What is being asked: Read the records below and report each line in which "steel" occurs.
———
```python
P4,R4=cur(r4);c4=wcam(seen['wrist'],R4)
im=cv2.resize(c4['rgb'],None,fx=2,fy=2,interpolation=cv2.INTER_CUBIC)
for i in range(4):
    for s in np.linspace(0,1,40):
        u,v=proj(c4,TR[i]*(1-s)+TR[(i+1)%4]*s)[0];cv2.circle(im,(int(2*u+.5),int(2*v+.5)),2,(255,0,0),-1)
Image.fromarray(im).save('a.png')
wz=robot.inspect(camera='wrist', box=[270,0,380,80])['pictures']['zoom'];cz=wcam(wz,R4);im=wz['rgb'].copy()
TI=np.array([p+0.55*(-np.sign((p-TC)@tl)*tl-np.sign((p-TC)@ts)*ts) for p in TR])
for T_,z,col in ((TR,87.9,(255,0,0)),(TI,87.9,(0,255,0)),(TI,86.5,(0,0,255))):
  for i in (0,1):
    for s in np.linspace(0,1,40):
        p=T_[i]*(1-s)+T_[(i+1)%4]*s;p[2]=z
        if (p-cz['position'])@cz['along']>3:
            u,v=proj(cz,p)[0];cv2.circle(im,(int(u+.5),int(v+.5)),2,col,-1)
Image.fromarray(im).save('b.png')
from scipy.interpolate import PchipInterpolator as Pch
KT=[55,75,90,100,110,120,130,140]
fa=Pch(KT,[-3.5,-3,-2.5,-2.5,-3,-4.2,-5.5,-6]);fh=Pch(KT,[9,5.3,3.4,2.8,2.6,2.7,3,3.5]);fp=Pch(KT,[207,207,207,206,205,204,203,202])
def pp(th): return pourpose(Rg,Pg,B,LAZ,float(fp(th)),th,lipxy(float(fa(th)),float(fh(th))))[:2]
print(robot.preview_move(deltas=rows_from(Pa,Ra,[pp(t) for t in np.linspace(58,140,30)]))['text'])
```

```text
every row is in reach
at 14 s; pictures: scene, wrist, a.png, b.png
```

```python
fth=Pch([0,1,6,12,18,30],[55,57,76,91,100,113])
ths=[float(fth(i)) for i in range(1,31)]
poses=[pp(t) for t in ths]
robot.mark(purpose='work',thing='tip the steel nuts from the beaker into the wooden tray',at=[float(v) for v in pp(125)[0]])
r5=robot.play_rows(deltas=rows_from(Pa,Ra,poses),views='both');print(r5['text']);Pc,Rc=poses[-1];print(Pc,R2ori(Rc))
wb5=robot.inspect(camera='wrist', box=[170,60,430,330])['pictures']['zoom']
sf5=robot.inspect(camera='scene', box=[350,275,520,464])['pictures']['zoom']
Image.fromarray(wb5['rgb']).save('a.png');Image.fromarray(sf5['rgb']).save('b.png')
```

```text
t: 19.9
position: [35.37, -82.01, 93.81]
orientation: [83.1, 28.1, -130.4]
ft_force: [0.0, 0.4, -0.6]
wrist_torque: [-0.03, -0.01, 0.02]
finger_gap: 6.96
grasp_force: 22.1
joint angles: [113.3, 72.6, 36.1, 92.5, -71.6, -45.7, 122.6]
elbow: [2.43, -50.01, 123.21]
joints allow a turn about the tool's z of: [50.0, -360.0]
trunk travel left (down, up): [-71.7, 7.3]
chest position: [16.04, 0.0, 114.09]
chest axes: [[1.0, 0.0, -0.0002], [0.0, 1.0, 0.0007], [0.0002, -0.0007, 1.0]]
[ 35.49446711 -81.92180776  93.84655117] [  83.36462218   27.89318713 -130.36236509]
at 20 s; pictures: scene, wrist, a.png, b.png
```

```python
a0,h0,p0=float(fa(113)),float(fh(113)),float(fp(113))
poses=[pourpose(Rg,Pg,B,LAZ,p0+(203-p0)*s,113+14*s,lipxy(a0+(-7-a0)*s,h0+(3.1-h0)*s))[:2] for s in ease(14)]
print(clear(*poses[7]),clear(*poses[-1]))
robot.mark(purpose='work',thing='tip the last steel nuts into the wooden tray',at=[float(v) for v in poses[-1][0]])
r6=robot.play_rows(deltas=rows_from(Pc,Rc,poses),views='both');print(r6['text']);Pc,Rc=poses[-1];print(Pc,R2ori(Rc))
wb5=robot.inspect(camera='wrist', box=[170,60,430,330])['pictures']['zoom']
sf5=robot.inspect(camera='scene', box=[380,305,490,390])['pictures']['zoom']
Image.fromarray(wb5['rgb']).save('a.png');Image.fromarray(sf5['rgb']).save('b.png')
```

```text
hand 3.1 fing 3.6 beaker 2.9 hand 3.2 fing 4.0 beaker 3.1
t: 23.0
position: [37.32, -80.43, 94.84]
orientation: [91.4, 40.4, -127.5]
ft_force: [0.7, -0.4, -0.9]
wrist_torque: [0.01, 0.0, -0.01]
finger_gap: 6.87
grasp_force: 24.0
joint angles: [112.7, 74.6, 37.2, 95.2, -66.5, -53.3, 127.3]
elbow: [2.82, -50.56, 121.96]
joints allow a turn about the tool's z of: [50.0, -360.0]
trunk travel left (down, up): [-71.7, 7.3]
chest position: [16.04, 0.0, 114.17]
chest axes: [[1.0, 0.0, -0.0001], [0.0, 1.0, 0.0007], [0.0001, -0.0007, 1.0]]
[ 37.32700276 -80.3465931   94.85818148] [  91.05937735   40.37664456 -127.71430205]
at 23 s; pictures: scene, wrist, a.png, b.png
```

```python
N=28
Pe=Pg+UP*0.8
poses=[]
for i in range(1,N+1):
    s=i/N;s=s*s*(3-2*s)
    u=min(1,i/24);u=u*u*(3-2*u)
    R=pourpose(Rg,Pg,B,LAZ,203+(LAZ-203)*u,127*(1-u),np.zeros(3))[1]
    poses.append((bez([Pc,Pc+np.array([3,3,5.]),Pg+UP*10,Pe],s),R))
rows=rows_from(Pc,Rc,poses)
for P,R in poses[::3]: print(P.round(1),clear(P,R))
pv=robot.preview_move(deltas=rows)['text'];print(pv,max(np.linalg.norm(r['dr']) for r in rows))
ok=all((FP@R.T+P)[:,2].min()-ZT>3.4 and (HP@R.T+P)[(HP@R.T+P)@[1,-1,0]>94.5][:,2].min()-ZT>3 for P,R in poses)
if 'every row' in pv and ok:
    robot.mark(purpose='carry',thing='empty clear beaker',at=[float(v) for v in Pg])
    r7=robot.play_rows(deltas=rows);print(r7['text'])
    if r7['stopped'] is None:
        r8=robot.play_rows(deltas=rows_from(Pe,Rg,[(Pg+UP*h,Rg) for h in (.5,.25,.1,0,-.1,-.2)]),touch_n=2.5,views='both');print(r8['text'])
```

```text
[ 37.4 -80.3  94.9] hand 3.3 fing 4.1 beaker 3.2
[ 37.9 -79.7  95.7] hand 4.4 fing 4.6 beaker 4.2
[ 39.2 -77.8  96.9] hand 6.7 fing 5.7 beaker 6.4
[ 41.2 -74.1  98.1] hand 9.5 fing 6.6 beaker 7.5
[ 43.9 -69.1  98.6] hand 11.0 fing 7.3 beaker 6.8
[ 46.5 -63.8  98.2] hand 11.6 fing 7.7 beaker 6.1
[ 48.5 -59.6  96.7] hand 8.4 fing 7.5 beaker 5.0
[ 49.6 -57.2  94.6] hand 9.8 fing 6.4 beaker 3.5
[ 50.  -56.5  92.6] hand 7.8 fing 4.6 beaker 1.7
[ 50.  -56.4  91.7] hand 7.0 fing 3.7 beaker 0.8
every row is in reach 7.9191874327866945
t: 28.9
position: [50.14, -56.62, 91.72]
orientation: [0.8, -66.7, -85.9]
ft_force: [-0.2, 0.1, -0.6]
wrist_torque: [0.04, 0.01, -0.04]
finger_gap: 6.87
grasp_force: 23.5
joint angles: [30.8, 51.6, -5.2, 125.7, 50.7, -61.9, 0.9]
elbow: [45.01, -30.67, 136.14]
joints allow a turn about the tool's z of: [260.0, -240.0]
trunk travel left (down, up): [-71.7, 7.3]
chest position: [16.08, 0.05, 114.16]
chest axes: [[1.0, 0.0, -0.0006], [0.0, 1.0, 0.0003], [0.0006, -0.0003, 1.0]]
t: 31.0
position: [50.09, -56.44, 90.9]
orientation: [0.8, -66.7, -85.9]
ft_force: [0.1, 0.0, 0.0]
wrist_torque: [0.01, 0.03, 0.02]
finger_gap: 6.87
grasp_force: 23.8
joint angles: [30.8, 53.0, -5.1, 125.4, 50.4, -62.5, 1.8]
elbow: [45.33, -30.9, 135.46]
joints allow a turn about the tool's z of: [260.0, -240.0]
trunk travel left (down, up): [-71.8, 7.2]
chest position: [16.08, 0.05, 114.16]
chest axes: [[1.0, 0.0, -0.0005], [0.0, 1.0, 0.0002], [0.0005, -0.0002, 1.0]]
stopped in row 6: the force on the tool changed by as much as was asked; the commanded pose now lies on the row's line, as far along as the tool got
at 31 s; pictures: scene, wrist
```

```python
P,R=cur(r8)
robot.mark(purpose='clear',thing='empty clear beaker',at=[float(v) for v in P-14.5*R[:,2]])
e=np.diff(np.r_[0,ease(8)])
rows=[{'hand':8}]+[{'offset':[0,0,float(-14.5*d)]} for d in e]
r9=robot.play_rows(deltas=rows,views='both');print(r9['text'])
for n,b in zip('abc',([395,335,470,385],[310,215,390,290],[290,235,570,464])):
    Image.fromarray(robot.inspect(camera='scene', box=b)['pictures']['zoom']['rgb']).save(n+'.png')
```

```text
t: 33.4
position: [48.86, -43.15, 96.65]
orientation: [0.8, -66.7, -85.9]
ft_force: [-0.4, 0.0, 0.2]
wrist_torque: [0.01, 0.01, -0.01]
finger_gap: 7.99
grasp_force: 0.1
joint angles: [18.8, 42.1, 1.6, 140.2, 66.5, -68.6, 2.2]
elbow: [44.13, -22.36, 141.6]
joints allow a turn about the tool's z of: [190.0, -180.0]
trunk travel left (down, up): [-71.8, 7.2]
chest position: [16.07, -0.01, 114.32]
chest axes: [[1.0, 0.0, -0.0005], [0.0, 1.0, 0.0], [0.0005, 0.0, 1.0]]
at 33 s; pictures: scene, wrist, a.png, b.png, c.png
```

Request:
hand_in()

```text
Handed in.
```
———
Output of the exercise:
robot.mark(purpose='work',thing='tip the steel nuts from the beaker into the wooden tray',at=[float(v) for v in pp(125)[0]])
robot.mark(purpose='work',thing='tip the last steel nuts into the wooden tray',at=[float(v) for v in poses[-1][0]])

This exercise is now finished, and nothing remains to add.